Galef la seguì in silenzio verso un cerchio di colonne che si innalzava verso il soffitto e oltre, dove era stato praticato un foro largo quanto venti uomini adulti.
Guardando in basso, notò i bordi frastagliati del foro che proseguiva nel pavimento. Le colonne lo delimitavano, ma non c’era alcuna protezione.
Sarebbe bastato mettere un piede in fallo per precipitare nell’abisso.
“Eccolo” disse Lindisa con voce rotta dall’emozione. “È quello, non c’è alcun dubbio.”
Galef la raggiunse sul bordo del precipizio. “Stai attenta. Nessuno di noi due sa levitare e non abbiamo corde.”
Lindisa si era sporta e subito ritratta.
“Che cosa hai visto?” le chiese.
Sembrava turbata. “Niente.”
Galef non sapeva che cosa aspettarsi. Aveva visto altri pozzi nei santuari che avevano esplorato. Alcuni pulsavano di un’energia debole, che sembrava dovesse spegnersi come un vecchio cuore malandato che faticava a battere, altri erano spenti e morti da secoli e altri ricoperti di detriti e inutilizzabili.
La loro speranza era che quello di Urazma fosse utilizzabile per gli scopi che si erano dati. Il viso di Lindisa però tradiva cosa? Delusione?

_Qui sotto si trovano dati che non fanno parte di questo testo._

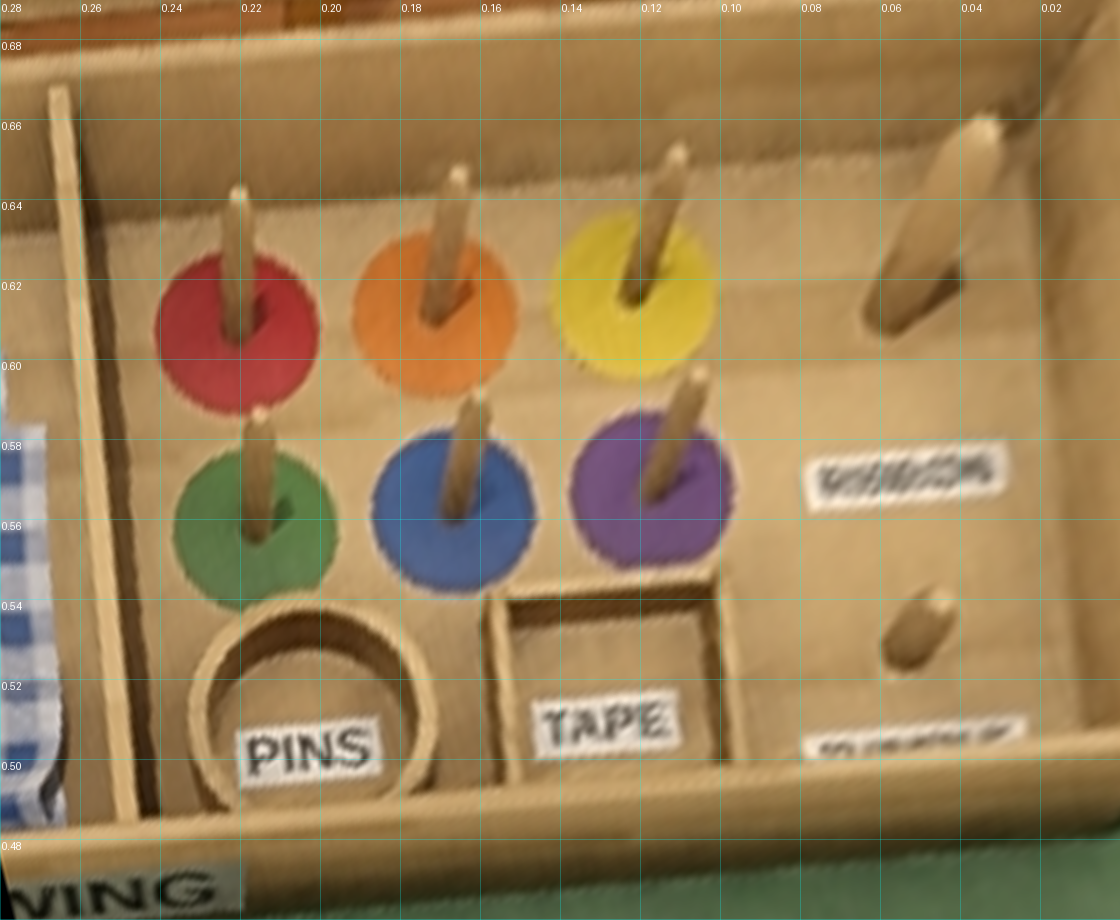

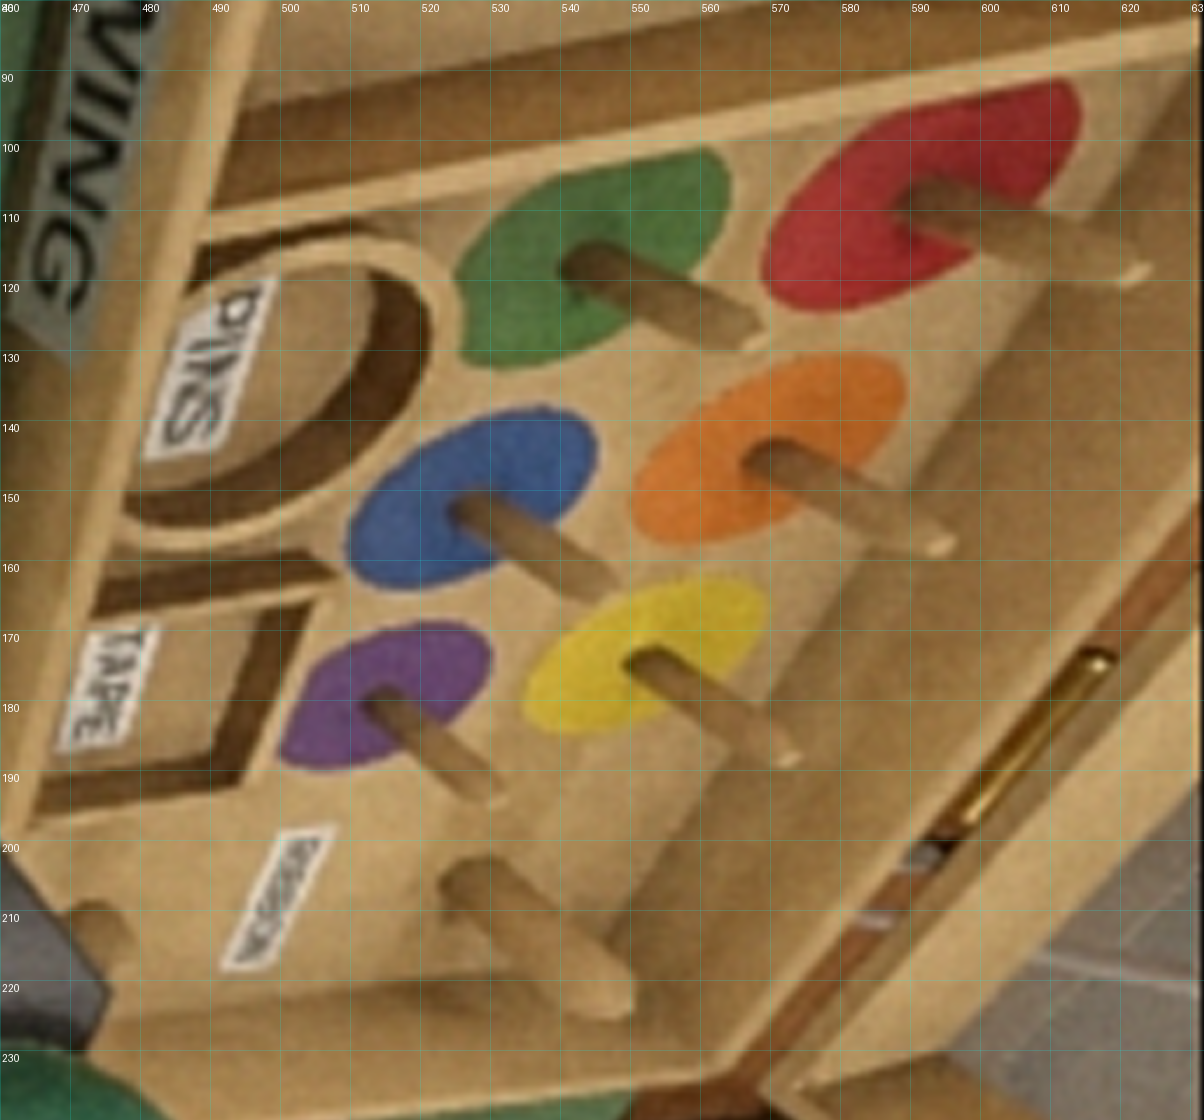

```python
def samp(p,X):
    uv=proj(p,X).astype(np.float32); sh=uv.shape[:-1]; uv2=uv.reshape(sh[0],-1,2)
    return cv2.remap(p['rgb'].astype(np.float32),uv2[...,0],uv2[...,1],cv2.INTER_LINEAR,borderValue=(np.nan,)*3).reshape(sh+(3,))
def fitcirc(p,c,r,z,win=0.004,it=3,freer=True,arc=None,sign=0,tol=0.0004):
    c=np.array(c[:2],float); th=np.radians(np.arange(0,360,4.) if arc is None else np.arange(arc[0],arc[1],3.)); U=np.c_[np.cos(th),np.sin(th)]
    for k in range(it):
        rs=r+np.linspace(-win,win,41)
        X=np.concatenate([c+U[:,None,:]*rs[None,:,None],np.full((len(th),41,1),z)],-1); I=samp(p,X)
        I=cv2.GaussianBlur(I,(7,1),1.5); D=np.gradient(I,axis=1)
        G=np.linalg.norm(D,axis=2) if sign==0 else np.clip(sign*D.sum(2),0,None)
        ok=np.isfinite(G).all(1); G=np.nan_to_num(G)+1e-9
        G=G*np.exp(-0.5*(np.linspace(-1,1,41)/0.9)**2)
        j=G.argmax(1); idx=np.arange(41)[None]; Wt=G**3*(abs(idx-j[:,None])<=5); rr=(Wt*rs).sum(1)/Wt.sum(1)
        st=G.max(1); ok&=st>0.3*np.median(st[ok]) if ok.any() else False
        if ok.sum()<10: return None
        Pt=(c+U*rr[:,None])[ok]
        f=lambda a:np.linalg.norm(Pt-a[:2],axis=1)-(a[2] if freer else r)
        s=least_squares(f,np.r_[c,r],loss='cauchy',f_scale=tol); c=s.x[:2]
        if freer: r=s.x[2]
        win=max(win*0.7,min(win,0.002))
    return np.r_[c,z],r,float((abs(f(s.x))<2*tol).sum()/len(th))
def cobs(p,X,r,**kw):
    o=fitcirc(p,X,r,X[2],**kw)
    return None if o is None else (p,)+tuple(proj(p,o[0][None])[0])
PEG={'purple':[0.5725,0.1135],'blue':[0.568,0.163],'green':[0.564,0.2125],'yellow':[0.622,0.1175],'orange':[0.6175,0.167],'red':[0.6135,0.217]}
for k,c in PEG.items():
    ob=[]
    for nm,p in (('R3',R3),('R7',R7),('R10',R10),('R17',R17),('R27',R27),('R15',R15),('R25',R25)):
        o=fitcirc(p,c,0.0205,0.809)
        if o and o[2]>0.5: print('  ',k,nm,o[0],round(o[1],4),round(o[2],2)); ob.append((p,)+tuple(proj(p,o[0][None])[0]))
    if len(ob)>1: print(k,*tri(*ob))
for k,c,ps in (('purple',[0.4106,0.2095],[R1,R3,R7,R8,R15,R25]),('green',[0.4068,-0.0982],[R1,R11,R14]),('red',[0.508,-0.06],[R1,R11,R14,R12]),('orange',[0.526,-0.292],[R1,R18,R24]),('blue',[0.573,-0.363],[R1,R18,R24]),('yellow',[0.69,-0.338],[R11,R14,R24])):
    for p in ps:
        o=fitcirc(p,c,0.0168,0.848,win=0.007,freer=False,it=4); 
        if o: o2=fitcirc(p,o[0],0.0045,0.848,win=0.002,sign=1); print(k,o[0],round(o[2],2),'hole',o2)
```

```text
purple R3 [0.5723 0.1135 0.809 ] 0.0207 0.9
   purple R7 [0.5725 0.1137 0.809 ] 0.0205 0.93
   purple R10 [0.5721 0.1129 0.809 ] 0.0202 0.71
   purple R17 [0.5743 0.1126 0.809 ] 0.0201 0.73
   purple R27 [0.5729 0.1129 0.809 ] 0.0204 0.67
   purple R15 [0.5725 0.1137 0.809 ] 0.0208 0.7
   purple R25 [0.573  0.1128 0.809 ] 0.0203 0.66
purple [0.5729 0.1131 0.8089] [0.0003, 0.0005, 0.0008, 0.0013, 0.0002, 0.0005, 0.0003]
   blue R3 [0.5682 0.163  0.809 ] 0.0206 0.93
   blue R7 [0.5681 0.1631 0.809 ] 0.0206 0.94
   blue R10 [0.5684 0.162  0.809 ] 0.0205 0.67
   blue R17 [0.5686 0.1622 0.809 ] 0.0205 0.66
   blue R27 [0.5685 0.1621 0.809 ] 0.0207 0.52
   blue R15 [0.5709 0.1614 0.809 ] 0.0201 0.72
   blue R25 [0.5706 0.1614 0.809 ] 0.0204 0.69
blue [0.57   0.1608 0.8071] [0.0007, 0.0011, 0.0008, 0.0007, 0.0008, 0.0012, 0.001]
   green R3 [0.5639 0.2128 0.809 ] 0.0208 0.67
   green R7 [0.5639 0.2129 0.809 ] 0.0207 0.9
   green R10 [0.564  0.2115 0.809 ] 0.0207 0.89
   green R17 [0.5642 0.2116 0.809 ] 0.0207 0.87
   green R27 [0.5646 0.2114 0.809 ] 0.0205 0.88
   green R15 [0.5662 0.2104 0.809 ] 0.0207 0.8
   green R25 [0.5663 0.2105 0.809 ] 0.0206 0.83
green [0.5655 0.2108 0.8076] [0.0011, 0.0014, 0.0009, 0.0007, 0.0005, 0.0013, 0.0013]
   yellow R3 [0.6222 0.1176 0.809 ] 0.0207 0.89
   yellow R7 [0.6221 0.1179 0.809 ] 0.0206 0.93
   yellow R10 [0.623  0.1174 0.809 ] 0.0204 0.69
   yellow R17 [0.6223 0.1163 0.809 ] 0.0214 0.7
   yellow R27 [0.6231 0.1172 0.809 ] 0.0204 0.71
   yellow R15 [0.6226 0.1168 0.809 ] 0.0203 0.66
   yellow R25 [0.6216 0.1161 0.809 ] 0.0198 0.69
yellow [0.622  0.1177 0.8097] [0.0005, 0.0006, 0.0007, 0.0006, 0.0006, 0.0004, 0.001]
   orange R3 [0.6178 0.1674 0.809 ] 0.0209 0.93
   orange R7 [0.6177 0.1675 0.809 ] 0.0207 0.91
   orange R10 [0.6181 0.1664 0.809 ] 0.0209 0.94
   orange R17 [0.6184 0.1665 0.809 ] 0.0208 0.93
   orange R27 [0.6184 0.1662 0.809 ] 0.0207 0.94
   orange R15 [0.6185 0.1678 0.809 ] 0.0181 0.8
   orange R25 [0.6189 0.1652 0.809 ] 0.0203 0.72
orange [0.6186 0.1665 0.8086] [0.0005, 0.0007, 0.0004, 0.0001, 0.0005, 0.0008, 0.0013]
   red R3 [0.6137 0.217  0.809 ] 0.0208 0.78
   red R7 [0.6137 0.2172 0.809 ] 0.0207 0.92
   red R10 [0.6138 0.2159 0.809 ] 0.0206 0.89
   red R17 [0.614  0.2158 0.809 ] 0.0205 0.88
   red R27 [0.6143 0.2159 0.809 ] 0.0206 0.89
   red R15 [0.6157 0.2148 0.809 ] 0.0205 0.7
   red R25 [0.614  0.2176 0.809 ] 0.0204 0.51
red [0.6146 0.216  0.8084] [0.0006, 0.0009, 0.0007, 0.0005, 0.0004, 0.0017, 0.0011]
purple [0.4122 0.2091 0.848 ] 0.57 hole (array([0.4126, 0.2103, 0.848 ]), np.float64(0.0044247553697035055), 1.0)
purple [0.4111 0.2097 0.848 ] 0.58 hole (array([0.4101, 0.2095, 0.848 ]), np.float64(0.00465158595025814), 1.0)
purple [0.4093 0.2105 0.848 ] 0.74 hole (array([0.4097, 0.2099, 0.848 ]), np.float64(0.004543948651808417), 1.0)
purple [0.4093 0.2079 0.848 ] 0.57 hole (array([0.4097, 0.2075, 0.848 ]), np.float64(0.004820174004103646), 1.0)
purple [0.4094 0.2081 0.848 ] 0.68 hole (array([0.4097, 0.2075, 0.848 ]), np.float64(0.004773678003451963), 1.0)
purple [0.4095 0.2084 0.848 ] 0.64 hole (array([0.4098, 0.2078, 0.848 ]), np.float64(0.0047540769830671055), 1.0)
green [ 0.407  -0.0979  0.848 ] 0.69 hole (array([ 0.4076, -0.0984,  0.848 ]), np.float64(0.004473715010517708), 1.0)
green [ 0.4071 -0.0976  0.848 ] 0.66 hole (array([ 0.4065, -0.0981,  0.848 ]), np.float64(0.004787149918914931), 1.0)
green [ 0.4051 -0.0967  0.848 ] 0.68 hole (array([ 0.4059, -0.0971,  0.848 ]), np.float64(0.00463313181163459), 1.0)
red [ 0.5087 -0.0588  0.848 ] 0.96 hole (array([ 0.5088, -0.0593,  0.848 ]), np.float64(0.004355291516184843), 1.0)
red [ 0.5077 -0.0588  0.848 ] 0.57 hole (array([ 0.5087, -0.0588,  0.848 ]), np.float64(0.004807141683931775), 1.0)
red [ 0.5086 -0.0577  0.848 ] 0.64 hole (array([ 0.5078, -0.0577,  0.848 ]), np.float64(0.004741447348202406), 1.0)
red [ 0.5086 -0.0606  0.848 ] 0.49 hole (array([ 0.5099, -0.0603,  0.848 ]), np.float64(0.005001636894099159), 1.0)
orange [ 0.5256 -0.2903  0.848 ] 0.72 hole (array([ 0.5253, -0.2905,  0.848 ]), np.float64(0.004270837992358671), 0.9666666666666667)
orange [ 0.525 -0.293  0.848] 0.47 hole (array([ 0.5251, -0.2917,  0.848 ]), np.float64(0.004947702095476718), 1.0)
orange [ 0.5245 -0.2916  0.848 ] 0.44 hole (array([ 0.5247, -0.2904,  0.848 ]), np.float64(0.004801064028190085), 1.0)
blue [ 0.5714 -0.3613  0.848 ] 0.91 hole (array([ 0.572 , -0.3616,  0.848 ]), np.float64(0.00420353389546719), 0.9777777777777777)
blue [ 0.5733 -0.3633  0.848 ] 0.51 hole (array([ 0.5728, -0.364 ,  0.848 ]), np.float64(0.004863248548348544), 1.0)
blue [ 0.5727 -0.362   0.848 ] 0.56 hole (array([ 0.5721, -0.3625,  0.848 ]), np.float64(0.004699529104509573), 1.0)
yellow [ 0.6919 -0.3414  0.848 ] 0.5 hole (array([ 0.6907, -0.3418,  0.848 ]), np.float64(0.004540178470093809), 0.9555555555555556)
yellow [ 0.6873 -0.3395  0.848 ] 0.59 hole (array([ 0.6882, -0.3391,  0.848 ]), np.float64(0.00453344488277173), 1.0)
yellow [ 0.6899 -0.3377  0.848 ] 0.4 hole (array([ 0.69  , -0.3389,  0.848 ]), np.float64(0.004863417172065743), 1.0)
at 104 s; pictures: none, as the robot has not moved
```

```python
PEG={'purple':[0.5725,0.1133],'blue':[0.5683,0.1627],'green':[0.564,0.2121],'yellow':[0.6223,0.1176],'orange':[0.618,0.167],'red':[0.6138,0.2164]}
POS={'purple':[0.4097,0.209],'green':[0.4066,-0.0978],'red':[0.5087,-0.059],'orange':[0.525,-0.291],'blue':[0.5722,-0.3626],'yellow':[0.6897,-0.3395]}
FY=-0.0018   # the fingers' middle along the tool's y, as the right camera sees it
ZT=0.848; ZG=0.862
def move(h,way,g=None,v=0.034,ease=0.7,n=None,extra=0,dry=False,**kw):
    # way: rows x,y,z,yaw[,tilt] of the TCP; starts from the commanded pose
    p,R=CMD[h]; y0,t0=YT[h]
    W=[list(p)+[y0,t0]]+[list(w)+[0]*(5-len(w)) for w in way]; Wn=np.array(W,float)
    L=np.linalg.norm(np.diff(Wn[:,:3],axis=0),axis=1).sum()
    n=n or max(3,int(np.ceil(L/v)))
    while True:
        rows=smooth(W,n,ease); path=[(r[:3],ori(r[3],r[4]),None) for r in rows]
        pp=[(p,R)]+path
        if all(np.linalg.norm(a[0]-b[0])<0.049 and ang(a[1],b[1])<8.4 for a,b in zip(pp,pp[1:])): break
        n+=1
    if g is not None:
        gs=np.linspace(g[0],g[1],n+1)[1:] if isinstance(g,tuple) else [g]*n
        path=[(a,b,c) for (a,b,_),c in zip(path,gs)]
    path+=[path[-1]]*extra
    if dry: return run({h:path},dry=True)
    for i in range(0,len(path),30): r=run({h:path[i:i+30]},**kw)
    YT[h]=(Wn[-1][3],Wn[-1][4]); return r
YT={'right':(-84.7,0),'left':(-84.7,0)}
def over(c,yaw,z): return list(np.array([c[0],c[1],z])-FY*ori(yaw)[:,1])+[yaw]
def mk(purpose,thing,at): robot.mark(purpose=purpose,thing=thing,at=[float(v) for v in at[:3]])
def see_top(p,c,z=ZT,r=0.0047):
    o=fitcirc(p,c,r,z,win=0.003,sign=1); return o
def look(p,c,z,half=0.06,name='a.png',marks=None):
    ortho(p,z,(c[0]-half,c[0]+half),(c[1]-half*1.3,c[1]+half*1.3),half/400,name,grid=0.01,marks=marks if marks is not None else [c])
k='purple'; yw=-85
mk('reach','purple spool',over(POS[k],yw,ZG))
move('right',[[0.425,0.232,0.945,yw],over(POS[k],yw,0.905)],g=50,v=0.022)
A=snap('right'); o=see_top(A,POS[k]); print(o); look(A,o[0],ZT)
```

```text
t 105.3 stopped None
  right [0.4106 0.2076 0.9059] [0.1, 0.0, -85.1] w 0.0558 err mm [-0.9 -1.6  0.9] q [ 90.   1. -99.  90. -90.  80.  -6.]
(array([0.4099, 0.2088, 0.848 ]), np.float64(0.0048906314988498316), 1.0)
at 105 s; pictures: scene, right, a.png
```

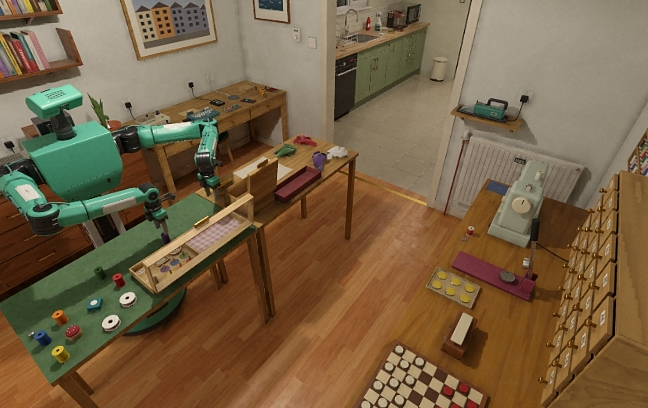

Si sporse a sua volta, dando una rapida occhiata all’abisso. Vide solo oscurità profonda e insondabile. Era come osservare lo spazio vuoto tra una stella e l’altra. Il desolato nulla che risucchiava tutte le loro speranze.
“Lindi” disse con un groppo alla gola. “È spento. Non c’è più niente qui.”
“Deve esserci” disse lei. “Ne sono certa. L’abbiamo trovato.”
“E noi abbiamo trovato voi” disse una voce alle loro spalle.
Galef si voltò di scatto e impallidì.
Poco oltre le colonne c’erano la donna che diceva di chiamarsi Joane, Bardhian, la guida di nome Caldar e i tre eruditi.
Guardò Lindisa e anche lei sembrò sorpresa da quella visione.
Joane avanzò decisa, lo sguardo torvo. “Dunque, era questo il vostro piano? Lasciarci qui dopo aver depredato questo luogo? Cosa c’è di così importante qui sotto da valere la vita di sette persone?”
Per Galef ognuna di quelle accuse fu come una stilettata all’addome. Non sapeva cosa o come rispondere a Joane, se non che avesse ragione e che lui e Lindisa erano dei miserabili.
“Saremmo tornati indietro” disse a stento. “Per salvarvi.”
“Permettimi di dubitarne, rinnegato” disse Joane.
Erano dardi quelli che luccicavano nelle sue mani?
Lindisa strinse i pugni. “Tu non puoi capire. Nessuno di voi può.”
“Prova a spiegare” disse Joane.
Bardhian, al suo fianco, teneva d’occhio lui.
“Io non ti devo nessuna spiegazione” rispose Lindisa.
“Se non vuoi parlare” disse Joane mostrando i dardi. “Allora forse vuoi passare subito allo scontro? Se è così ti accontento.”
Galef era sicuro che stesse per attaccare, quando un boato scosse le mura del santuario.